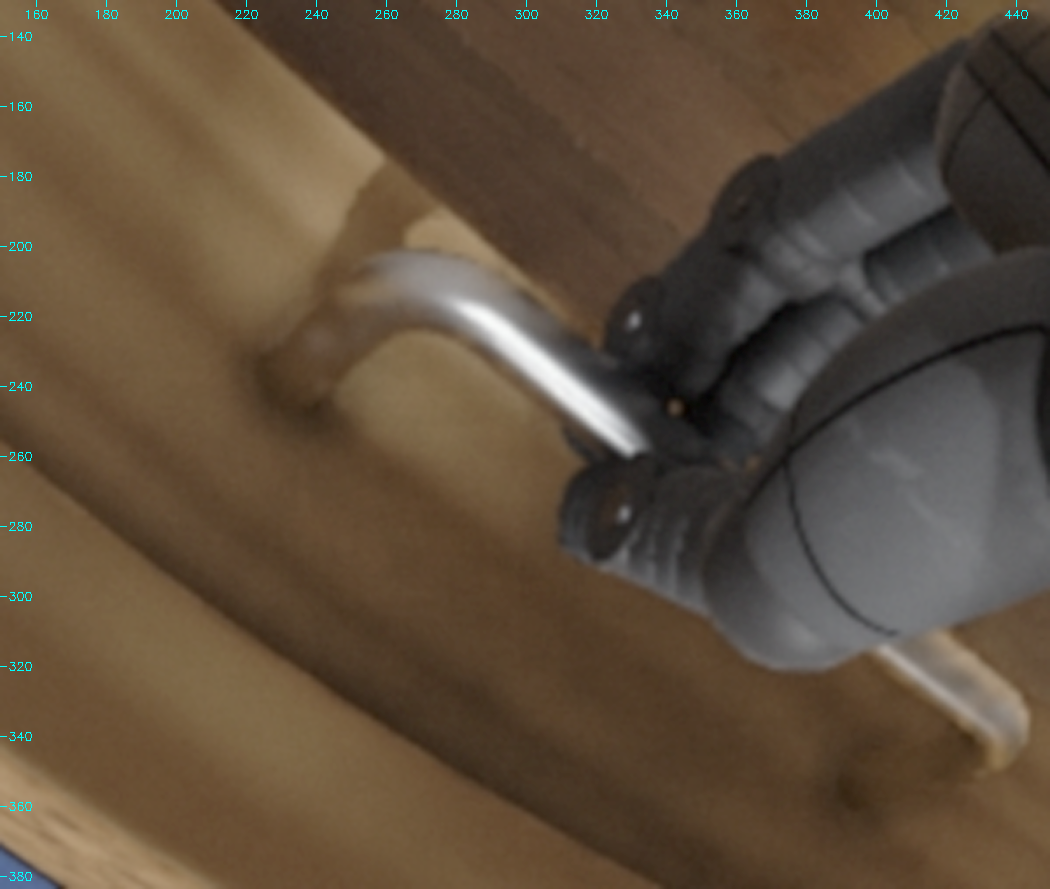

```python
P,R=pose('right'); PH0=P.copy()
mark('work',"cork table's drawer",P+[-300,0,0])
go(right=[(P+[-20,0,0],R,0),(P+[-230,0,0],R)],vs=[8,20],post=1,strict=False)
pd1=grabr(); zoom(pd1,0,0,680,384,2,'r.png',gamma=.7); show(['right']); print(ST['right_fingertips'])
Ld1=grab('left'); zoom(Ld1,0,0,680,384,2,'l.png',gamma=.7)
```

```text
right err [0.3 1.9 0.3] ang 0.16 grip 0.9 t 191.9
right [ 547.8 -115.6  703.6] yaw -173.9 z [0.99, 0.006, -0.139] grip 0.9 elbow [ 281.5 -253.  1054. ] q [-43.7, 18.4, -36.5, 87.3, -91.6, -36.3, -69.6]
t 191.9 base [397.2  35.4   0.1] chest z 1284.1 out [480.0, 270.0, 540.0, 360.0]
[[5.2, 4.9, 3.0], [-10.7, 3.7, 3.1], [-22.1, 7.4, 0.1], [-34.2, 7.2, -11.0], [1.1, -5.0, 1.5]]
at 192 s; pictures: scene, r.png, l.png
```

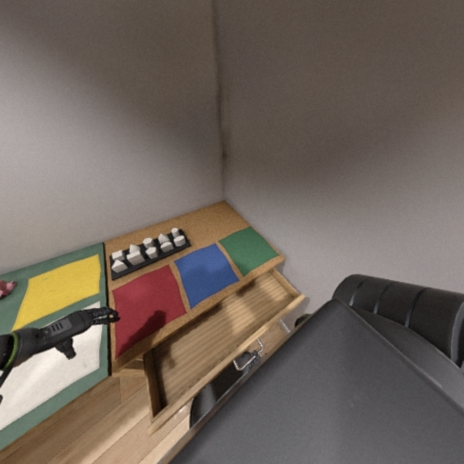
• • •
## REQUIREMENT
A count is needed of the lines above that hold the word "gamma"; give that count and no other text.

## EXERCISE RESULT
2